No matter how hard I try, there’s always a hammer in my life. Sure, I try to use all those other new-fangled tools that are perhaps more appropriate to the problem, but I find that my hammer is a versatile tool that helps me bang my way out of many trouble spots. My recent agile hammer is “complete stories, not iterations.” In other words, collaborate! I’ve made a few blog posts and written at least one article on the topic.
Everything seems to keep coming back to this.
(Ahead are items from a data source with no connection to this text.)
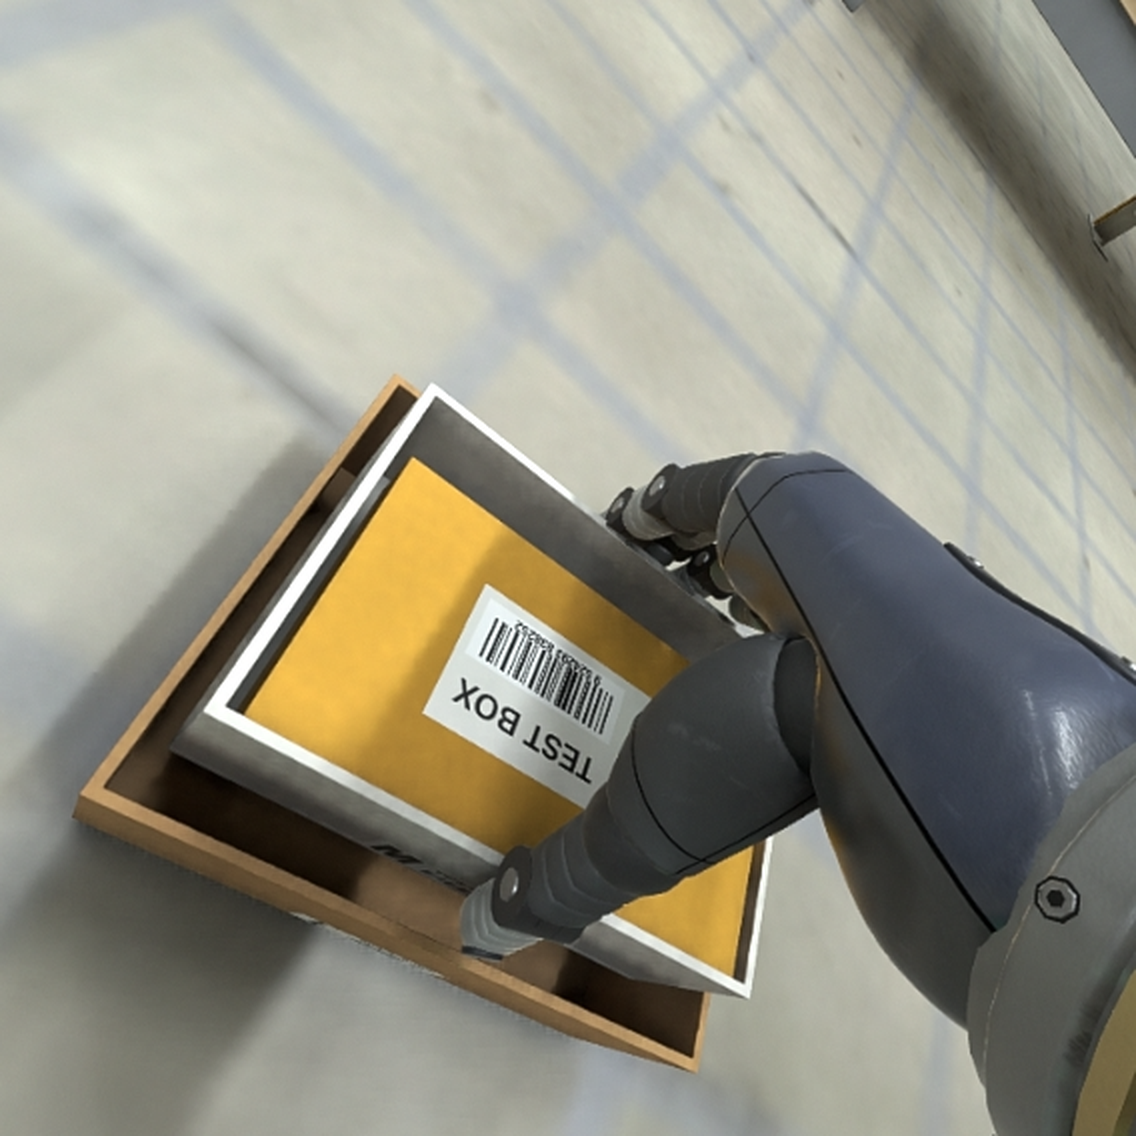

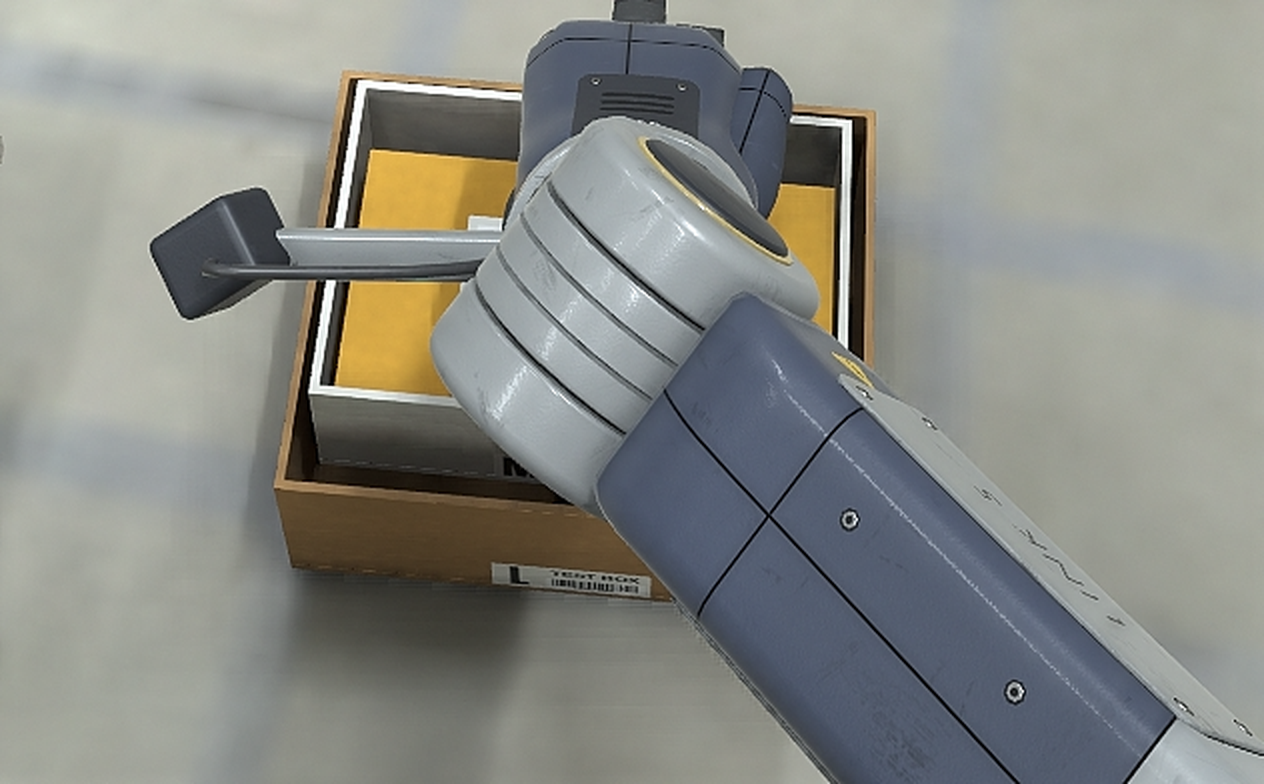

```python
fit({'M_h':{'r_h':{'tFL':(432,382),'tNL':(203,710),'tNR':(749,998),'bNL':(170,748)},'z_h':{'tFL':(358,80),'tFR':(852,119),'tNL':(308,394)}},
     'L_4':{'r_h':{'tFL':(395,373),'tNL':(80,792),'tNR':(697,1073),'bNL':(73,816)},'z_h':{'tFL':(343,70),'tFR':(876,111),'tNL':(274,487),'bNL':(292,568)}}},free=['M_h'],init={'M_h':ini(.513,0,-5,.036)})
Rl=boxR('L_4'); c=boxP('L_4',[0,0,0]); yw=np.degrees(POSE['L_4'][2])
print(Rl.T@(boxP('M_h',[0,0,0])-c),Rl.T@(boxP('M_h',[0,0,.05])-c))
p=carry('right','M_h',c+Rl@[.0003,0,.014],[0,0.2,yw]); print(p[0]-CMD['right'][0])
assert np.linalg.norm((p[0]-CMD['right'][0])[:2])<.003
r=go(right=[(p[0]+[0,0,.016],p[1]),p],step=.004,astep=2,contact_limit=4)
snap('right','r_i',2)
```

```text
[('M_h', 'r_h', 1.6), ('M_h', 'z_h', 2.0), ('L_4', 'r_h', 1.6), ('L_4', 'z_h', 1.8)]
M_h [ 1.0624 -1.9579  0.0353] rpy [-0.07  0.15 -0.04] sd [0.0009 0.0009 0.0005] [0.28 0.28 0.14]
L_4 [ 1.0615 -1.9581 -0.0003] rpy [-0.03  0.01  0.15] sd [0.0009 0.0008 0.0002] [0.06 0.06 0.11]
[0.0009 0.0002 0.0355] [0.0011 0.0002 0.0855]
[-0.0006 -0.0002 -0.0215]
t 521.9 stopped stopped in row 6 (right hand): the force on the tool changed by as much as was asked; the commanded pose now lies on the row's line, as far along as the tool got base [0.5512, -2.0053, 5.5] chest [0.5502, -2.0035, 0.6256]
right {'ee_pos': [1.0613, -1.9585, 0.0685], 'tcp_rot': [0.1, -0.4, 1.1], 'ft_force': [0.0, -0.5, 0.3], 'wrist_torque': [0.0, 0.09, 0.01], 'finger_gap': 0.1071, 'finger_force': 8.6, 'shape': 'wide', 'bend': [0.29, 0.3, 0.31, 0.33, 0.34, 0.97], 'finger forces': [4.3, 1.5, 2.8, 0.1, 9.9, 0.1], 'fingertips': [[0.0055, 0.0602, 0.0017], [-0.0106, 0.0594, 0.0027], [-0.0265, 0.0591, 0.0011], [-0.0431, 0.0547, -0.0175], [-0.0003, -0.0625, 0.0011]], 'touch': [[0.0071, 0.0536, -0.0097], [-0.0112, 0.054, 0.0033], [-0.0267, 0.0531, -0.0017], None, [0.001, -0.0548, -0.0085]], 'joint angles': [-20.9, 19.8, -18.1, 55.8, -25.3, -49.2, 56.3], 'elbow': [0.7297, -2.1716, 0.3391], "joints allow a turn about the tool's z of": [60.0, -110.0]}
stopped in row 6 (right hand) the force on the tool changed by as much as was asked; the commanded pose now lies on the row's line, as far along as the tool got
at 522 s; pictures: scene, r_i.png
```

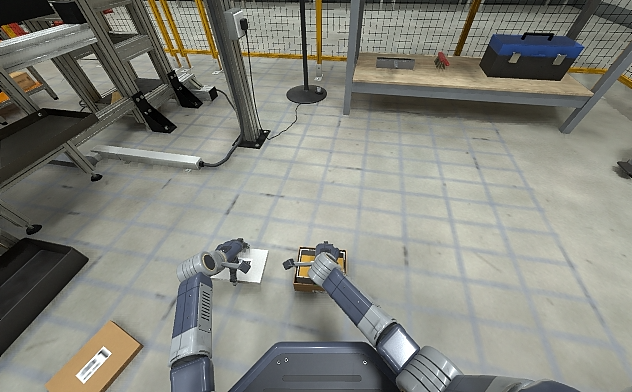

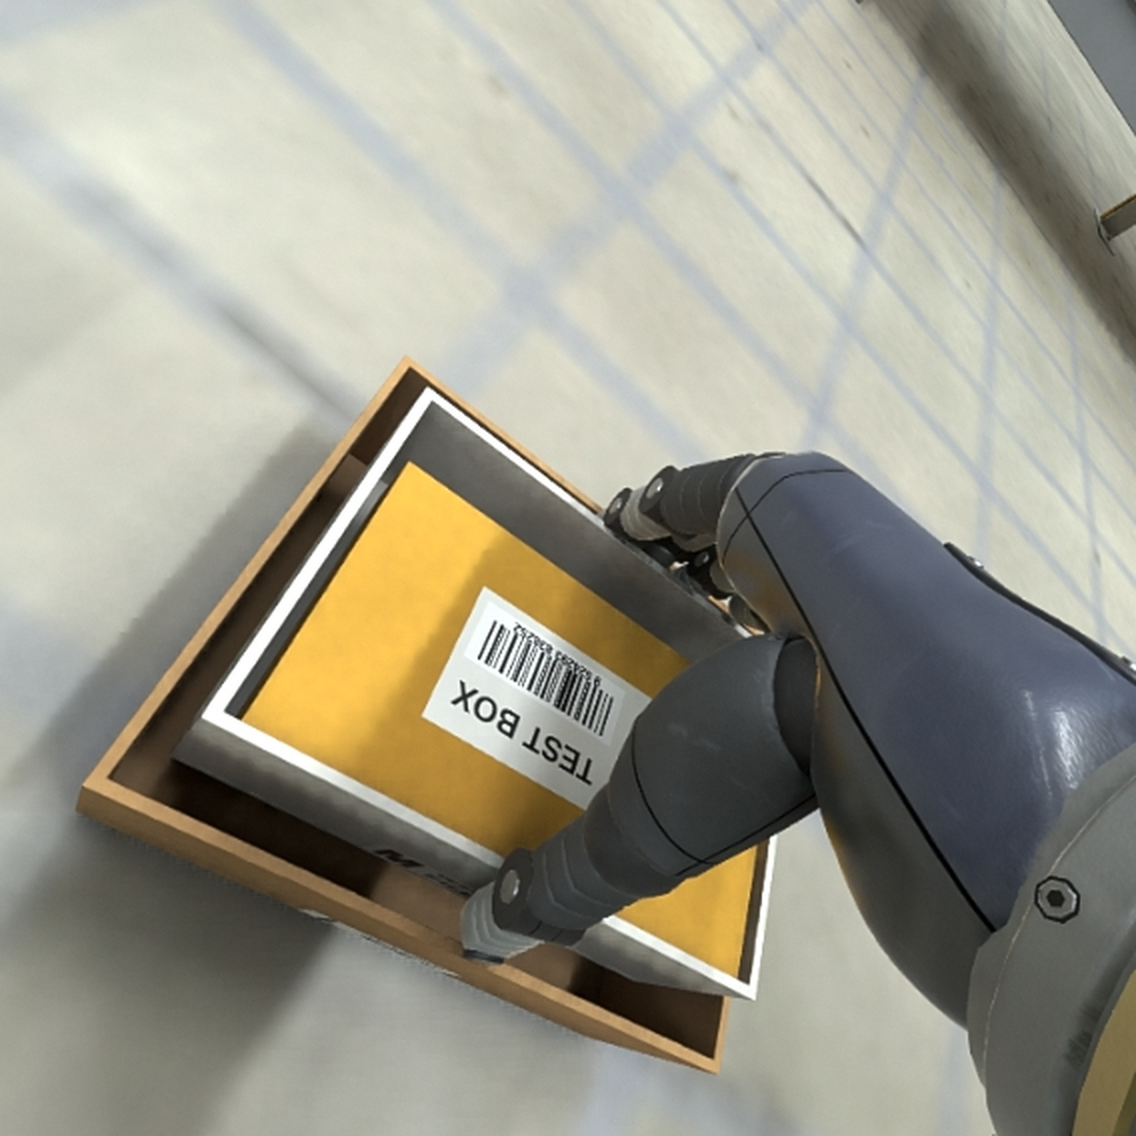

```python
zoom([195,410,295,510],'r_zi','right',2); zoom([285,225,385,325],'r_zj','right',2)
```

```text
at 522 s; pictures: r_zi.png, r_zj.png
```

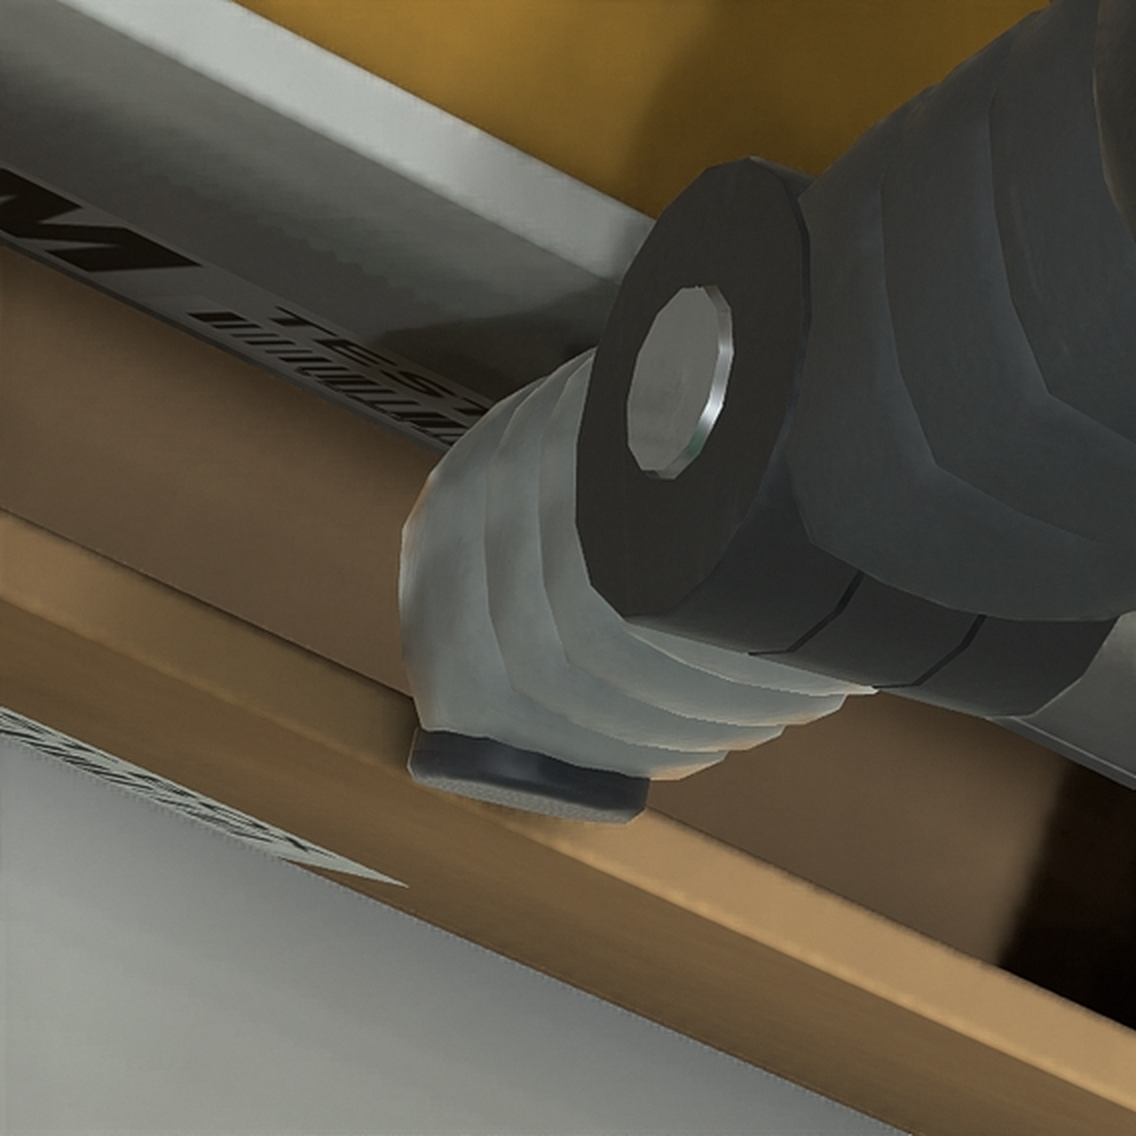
A focus on completing stories as a team, and not moving on until the story is “done done,” tends to eliminate many of the questions that otherwise exist.
For example, “Should we create stories for defects?”
The glib answer is of course, “Well, if you’re doing agile properly, you don’t have defects.” But the more satisfying and less annoying answer is, “Well, if you’re collaborating to get stories completed, you don’t have many defects that survive the iteration.” If you can deliver a story every day or two through an iteration, the story can move into preliminary testing, and odds are that you’ll uncover many defects before the iteration completes. That means you can either fix them before the iteration completes, or you haven’t finished the story (it’s not “done done”), and the story is slotted wholesale into a subsequent iteration.
Voila. Concern over whether or not to create defect stories? Poof! (If you still have the question, the answer is “yes,” because they can be estimated, and because they take development effort that adds into team velocity.)